Prace trwające od kilku miesięcy rozpoczęły się jeszcze za poprzedniej dyrekcji szpitala, a teraz zostały zaprezentowane przez nową, a także przez Zarząd Powiatu Gnieźnieńskiego obecnej kadencji. Każdy, kto w pamięci ma pomieszczenia SOR jeszcze sprzed roku na pewno zauważy różnicę, jakim jest bardziej komfortowa poczekalnia, a także sale przyjęć.
Sale do hospitalizacji pacjentów (np. w celu obserwacji), którzy wymagać będą opieki, znalazły się w pomieszczeniach, w których do niedawna znajdował się Oddział Intensywnej Opieki Medycznej: - Ta sala jest dla naszych potrzeb wystarczająca. Mamy siedem łóżek podstawowych, trzy na intensywnej terapii i separatka - poinformował Mateusz Hen, zastępca dyrektora ds. medycznych.

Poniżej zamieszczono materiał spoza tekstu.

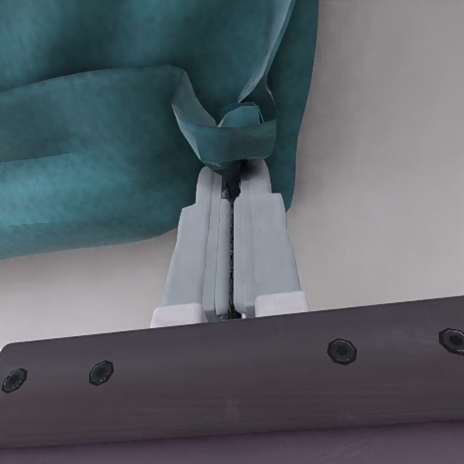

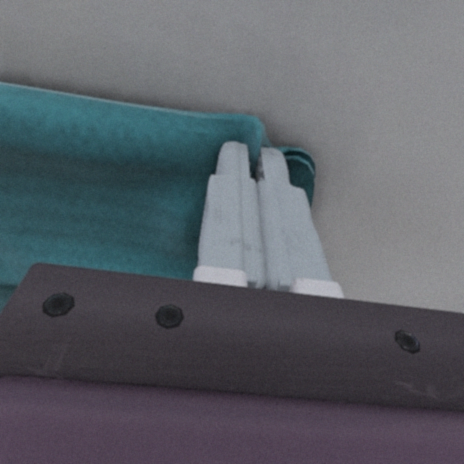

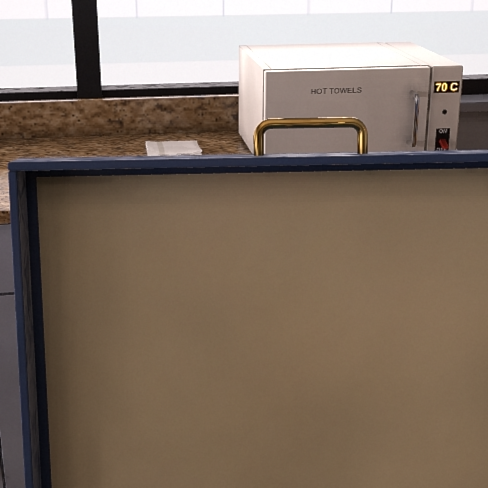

- Pracowałem 4-5 lat temu w miejscu, gdzie warunki były takie, jakie były i wszyscy wiedzą jak to wyglądało. Teraz wygląda to przyzwoicie, choć do zaprojektowania tego miejsca mamy wiele uwag, gdyż nie wszystko spełnia najnowsze standardy. Dla pacjentów na pewno jest lepiej i wizualnie to też dobrze wygląda, jest też nowy sprzęt, ale z punktu widzenia wymagań, do których Sanepid mógłby się przyczepić, to mamy kilka uwag i w przyszłości może być problem i może się okazać, że SOR będzie wymagał ponownie dostosowania - mówił Bartosz Śmidowicz, zastępca kierownika SOR. Wskazał przy tym chociażby na izolatkę, którą zaprojektowano bez osobnego wejścia, śluzy, toalety czy wentylacji.
Dziennie gnieźnieński SOR obsługuje około 60 osób. Tylko w ubiegłym roku przez jego pomieszczenia przewinęło się 23 tys. pacjentów, a w tym roku od stycznia do maja miało miejsce już około 8 tysięcy przyjęć. Przeważnie jedna trzecia przypadków wymaga hospitalizacji.